= Challo Driver =

2012 film

Challo Driver is Hindi movie released on 20 July 2012, produced by Ronicka Kandhari and starring Kainaz Motivala, Vickrant Mahajan, Prem Chopra, Manoj Pahwa, Tariq Vasudeva, Juhi Pande and Silky Khanna.

==Plot==

The film stars Prem Chopra as Arjun Kapoor's (Vickrant Mahajan) grandfather. He (Prem) wants someone to come into his grandson's life who would change his life completely. Arjun is very strict by nature and changes his driver five times a month. This behaviour makes Prem upset. But suddenly a female driver, Tanya (Kainaz Motivala), comes into his life, and the whole story changes, respectively.
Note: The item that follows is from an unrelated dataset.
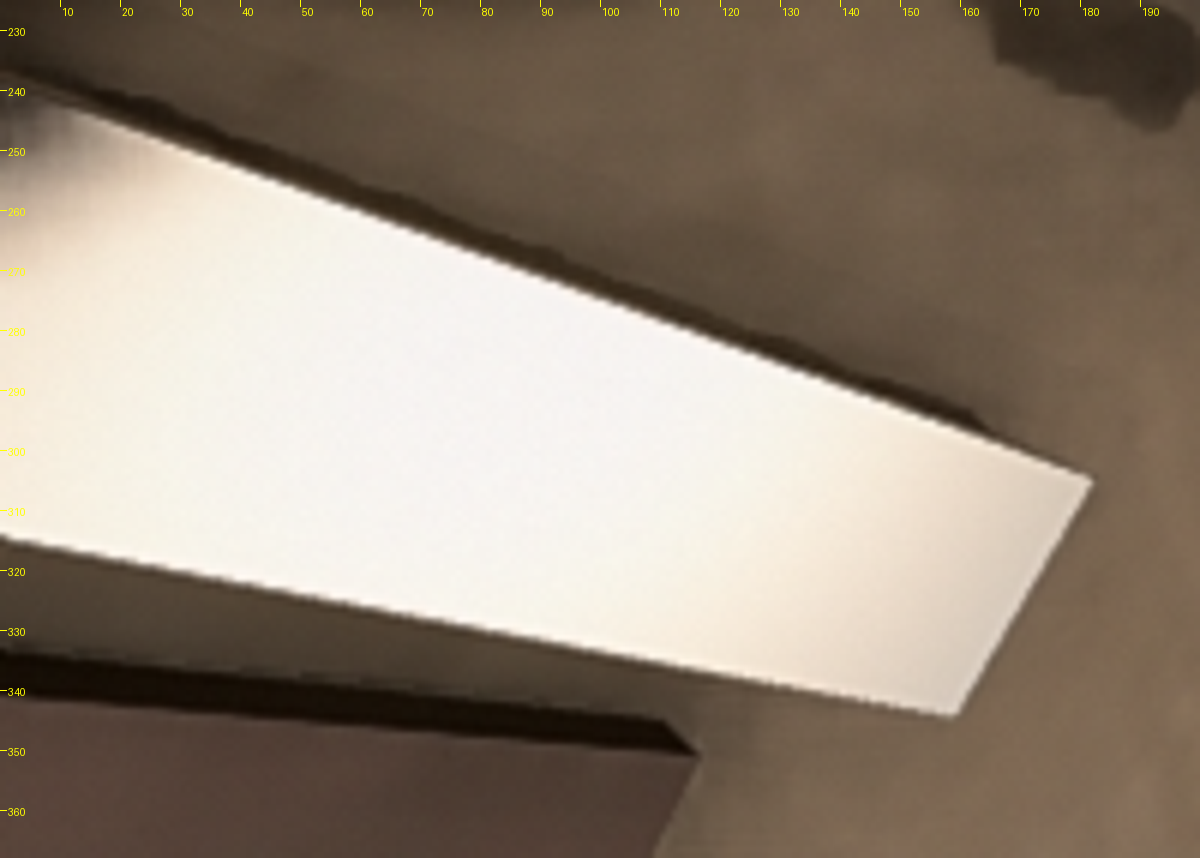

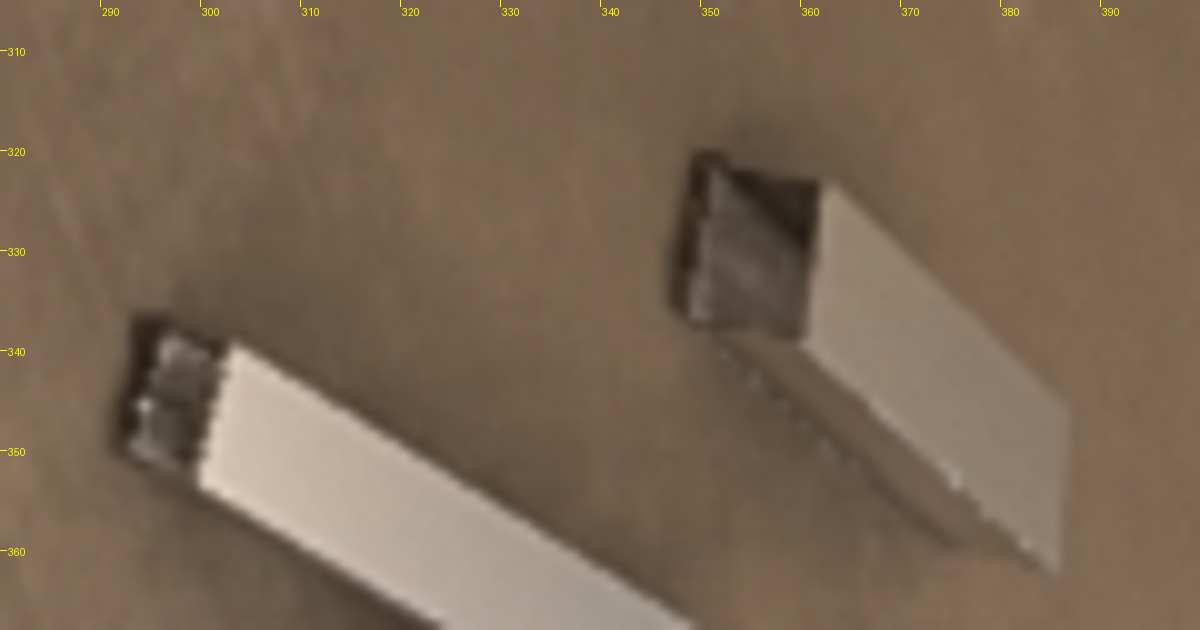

At last, Arjun marries the female driver, and the story ends successfully.

== Soundtrack ==

| No. | Title | Singer(s) | Length |
|---|---|---|---|
| 1. | "Kudi Pataki Driver" | Mika Singh, Hard Kaur, Gaurav Dayal |  |
| 2. | "Dehle Pa Gulla" | Labh Janjua, Gaurav Dayal |  |
| 3. | "Wakhre Wakhre Kaam" | Aditi Veena, Gaurav Dayal |  |
| 4. | "Umangon Ka Karwan" | Shaan, Raktima |  |
| 5. | "Iftefaq Hai Dastaan Hai" | Shubhankar Dutta |  |

==Reception==
The movie got overall average reviews with Times of India reviewer Madhureeta Mukherjee giving it two stars. A review in DNA India was negative about the production.